Marketing in school can take up school time, contradict what children learn in their classes (especially about proper nutrition), and create an environment that encourages them to uncritically accept sponsors’ points of view.

Given the threats posed by advertising and marketing in school, how is it possible that so many principals, district administrators and parent groups are eager to embrace it?  Perhaps because even if they are aware of the harm marketing can do, the immediate need for school funding is often so glaring that it obscures them.  The threats, in contrast to financial need, are longer-term, less obvious, and more insidious. 

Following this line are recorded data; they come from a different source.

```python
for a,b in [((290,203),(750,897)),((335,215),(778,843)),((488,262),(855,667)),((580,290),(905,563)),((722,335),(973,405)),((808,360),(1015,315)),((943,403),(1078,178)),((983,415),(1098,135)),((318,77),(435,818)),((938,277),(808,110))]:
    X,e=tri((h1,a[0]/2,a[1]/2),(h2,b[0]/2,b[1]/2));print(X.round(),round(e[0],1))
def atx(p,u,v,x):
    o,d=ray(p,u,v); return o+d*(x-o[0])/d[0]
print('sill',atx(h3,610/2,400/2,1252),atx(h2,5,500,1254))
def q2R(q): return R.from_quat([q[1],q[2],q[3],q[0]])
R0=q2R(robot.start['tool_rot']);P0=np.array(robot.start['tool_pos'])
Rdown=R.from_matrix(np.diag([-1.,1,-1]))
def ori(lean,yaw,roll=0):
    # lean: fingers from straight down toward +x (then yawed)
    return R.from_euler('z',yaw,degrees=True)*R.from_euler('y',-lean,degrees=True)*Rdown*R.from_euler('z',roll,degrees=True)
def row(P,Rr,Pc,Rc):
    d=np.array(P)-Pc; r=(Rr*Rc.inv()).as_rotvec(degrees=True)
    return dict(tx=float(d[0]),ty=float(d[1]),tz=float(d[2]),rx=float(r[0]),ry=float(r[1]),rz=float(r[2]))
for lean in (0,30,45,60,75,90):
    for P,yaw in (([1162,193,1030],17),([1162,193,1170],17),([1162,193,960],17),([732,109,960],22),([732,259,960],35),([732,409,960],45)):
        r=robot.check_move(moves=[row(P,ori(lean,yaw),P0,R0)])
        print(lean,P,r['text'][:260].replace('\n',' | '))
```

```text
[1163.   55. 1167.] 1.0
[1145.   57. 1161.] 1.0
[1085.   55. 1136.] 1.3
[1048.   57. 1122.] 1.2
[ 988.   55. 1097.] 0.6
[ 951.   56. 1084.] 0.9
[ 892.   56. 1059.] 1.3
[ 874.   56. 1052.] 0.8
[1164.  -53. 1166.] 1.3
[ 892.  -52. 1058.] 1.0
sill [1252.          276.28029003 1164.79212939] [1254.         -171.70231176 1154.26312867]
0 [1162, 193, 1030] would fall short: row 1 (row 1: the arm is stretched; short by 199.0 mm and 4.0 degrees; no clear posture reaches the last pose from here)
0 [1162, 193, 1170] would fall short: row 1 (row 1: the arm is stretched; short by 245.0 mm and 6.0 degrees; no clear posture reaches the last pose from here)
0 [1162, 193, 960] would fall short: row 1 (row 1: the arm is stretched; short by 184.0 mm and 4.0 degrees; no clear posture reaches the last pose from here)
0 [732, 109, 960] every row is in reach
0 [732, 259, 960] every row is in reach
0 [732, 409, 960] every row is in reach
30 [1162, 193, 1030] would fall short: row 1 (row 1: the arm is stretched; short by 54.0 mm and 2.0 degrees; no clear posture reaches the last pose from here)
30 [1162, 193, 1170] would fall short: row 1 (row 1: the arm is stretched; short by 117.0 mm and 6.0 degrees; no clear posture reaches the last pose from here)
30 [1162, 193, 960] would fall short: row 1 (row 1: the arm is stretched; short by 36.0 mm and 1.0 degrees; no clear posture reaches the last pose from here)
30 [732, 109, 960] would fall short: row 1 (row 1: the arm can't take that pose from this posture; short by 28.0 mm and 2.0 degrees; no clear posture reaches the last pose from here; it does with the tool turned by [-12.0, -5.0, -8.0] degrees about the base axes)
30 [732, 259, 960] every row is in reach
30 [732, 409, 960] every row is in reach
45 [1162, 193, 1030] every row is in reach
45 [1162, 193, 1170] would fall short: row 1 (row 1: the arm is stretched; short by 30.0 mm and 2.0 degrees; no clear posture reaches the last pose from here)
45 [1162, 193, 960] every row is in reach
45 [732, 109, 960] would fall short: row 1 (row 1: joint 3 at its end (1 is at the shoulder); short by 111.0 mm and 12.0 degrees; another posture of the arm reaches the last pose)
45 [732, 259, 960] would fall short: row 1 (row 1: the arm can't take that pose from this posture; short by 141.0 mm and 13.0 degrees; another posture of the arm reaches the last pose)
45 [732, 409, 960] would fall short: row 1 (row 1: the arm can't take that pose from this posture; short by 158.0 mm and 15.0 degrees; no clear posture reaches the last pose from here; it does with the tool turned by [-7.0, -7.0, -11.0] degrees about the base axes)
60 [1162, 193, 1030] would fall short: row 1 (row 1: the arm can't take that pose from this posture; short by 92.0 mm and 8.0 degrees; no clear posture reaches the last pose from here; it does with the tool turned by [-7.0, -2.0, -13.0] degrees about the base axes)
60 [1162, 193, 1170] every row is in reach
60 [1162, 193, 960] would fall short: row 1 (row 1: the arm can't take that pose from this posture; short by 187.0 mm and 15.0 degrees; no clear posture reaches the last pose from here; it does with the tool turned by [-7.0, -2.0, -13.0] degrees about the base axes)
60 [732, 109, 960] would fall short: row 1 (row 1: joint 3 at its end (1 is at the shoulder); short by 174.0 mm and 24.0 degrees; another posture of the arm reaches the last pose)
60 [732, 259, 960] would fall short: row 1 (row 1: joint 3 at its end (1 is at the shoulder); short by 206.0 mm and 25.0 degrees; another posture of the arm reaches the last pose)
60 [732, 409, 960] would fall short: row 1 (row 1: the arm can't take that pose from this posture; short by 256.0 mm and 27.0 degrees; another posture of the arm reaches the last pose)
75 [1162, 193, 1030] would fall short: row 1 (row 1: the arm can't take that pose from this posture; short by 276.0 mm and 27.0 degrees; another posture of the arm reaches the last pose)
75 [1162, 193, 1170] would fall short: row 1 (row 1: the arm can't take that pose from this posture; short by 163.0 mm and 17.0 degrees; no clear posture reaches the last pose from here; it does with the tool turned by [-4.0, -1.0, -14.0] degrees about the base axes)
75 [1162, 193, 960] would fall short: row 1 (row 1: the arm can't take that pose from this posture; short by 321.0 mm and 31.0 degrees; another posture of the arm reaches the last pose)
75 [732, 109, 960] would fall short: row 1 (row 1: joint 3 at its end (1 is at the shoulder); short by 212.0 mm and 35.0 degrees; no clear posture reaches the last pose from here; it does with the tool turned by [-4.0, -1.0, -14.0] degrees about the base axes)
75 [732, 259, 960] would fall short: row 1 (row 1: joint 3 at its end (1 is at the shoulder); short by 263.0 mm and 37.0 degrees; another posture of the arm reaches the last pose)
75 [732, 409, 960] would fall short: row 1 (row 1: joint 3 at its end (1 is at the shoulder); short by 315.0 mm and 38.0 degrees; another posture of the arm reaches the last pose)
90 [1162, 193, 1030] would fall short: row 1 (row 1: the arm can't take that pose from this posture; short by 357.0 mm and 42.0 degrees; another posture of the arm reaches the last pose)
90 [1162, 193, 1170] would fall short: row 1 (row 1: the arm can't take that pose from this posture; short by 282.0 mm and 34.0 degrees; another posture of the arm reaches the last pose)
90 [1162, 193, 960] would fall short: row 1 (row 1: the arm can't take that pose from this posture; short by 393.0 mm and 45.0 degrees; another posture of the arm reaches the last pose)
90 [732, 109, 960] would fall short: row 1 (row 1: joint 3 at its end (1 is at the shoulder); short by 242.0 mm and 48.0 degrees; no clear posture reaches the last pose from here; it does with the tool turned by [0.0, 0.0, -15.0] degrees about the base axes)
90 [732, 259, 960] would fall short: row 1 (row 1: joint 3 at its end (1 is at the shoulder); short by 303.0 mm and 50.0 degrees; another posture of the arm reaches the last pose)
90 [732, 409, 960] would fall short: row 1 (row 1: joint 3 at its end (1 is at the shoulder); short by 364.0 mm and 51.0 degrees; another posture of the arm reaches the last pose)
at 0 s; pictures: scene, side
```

States have been cutting funding to schools for quite some time now and school districts across the nation are so fiscally stressed that they are ever more open to the enticements of corporate marketing campaigns billed as “partnerships” that might bring in some money—any money at all.  However, there is little evidence that allowing ads in schools brings in much money.

Nevertheless, district administrators eager to make up shortfalls in school funding, and under pressure to demonstrate to critical legislators that they are trying to do so, are willing to latch onto any half-baked scheme to show they are trying.  This is a perfect environment for companies that recognize that students are a captive market of great value. They are eager to jump on the opportunity to generate immediate sales and/or a lifelong customer base.

Stripping away the rosy language of “school-business partnerships,” “win-win situations,” and “giving back to the community,” what you see when you look at corporate marketing activities in schools is example after example of the exploitation of children for corporate financial gain.  All marketing in schools poses a threat to children.  It is past time for considering whether marketing activities belong in schools.  Schools should be marketing-free zones.